Penyaluran kredit korporasi menjadi yang tertinggi dibanding segmen lain, tumbuh 10,4 persen yoy mencapai Rp 436,9 triliun per September 2025.

Kredit komersial naik 5,7 persen yoy menjadi Rp 142,9 triliun, dan kredit UKM tumbuh 7,7 persen yoy menjadi Rp 129,3 triliun.

Pertumbuhan kredit konsumer menyentuh 3,3 persen yoy menjadi Rp 223,6 triliun, didorong kenaikan KPR sebesar 6,4 persen yoy menjadi Rp 138,8 triliun.

Baca juga : Total Investasi Triwulan III Rp 491,4 Triliun, Target 2025 Tembus 25,8 Persen

Outstanding pinjaman konsumer lainnya (mayoritas kartu kredit) tumbuh 6,9 persen yoy mencapai Rp 23,5 triliun.

“Pertumbuhan penyaluran kredit BCA di berbagai segmen dan sektor hingga September 2025 mencerminkan komitmen kami mendukung pertumbuhan perekonomian nasional,” kata Presiden Direktur BCA Hendra Lembong dalam Paparan Kinerja kuartal III-2025 secara virtual, Senin (20/10/2025).

Sementara, total dana pihak ketiga (DPK) naik 7,0 persen yoy ditopang CASA (Current Account Saving Account) sebagai pendanaan inti BCA.

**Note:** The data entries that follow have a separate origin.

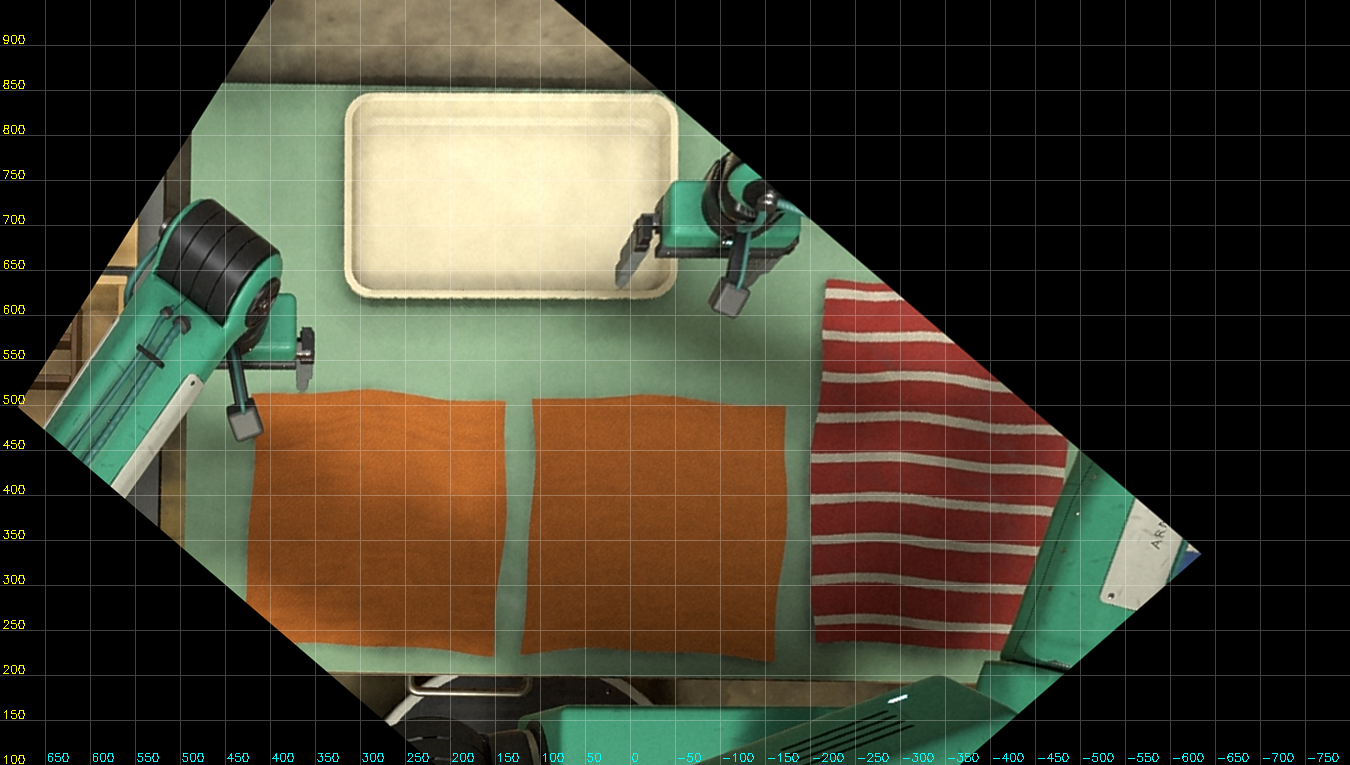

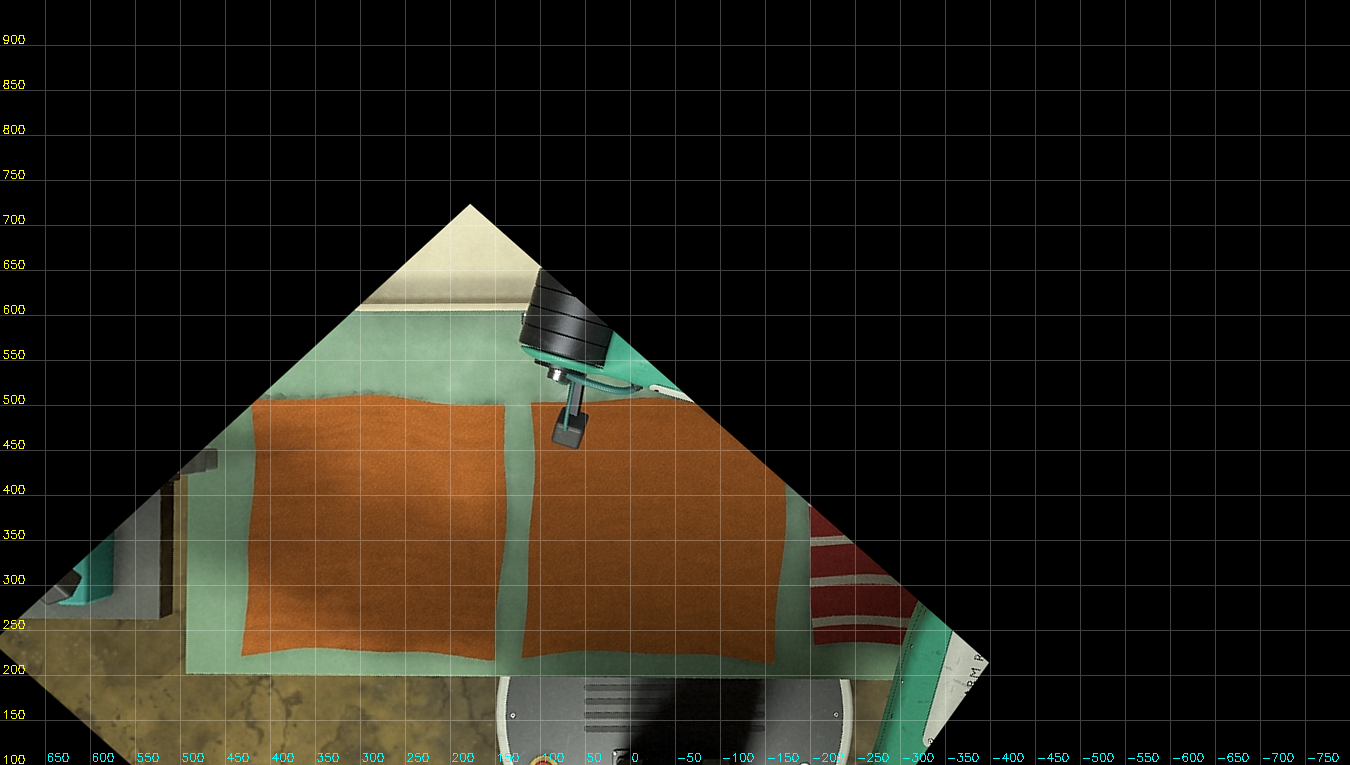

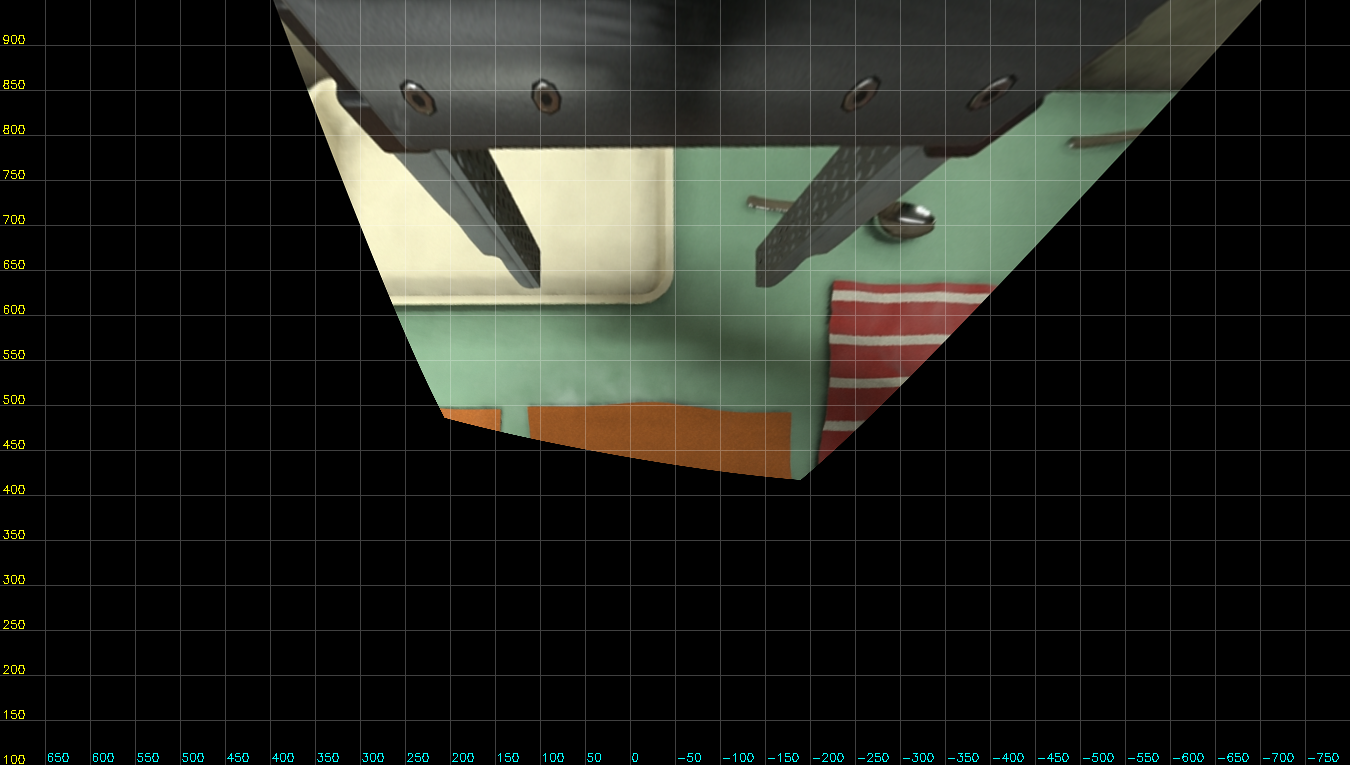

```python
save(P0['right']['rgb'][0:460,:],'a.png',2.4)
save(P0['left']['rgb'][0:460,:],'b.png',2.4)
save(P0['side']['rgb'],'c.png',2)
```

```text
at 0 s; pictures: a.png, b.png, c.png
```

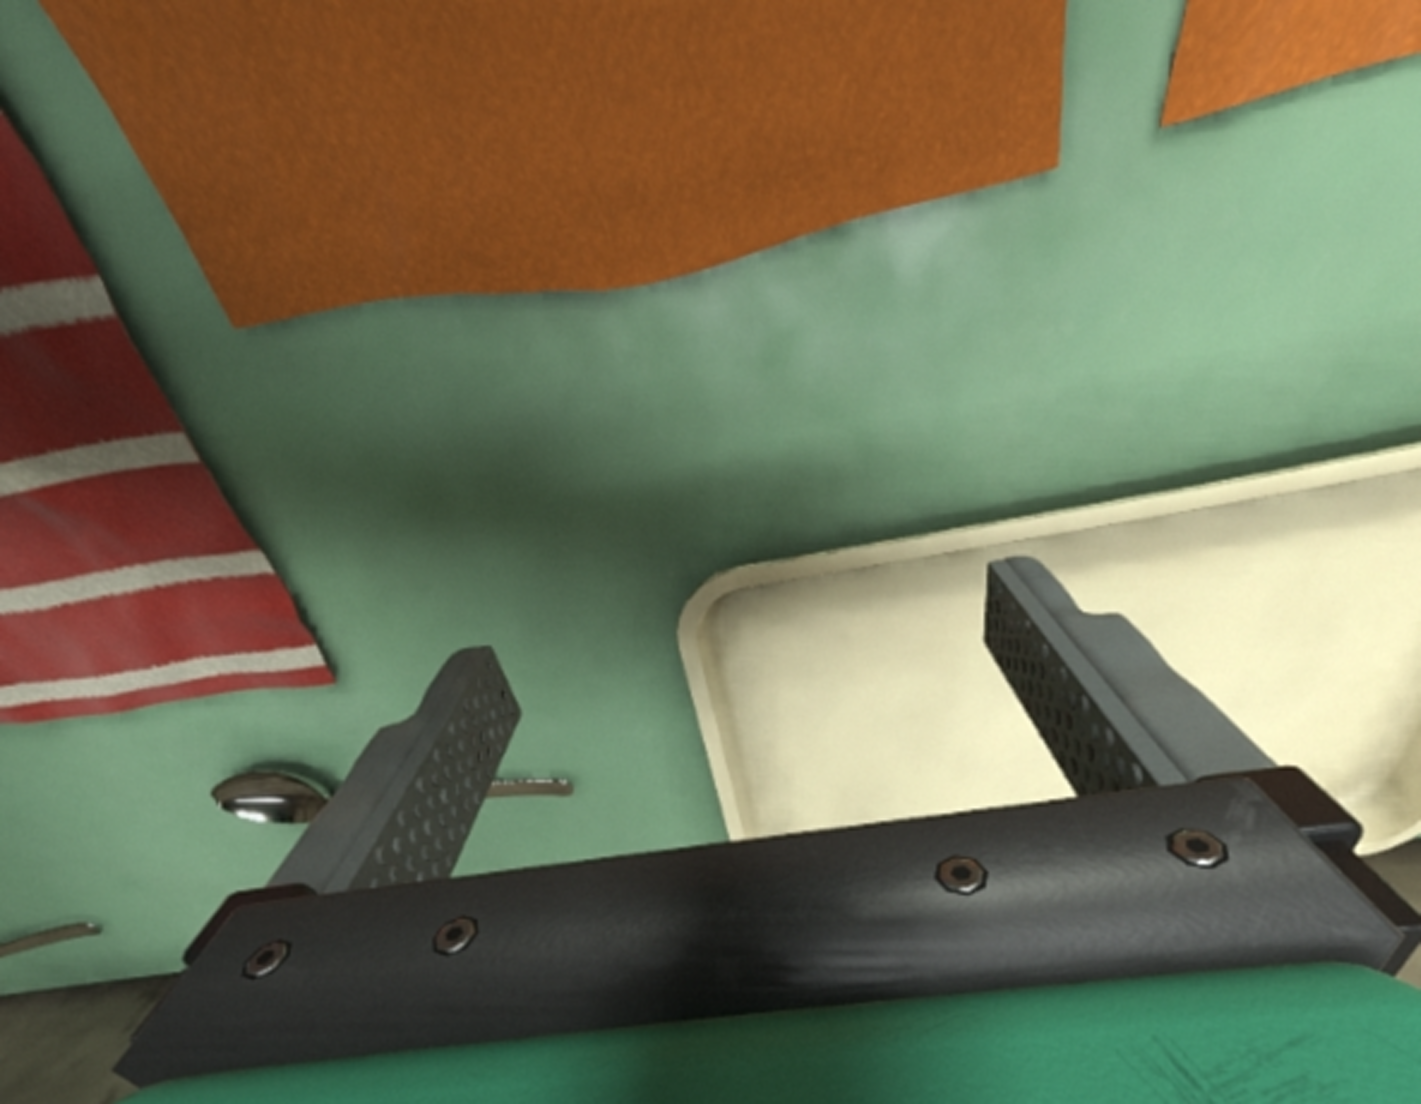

“Terjaganya penyaluran kredit BCA di berbagai segmen dan sektor hingga September 2025, mencerminkan komitmen kami mendukung pertumbuhan perekonomian nasional,” ujarnya.

Dari sisi kualitas pinjaman BCA tetap terjaga, terlihat dari rasio loan at risk (LAR) 5,5 persen pada kuartal III 2025, membaik dari 6,1 persen setahun sebelumnya.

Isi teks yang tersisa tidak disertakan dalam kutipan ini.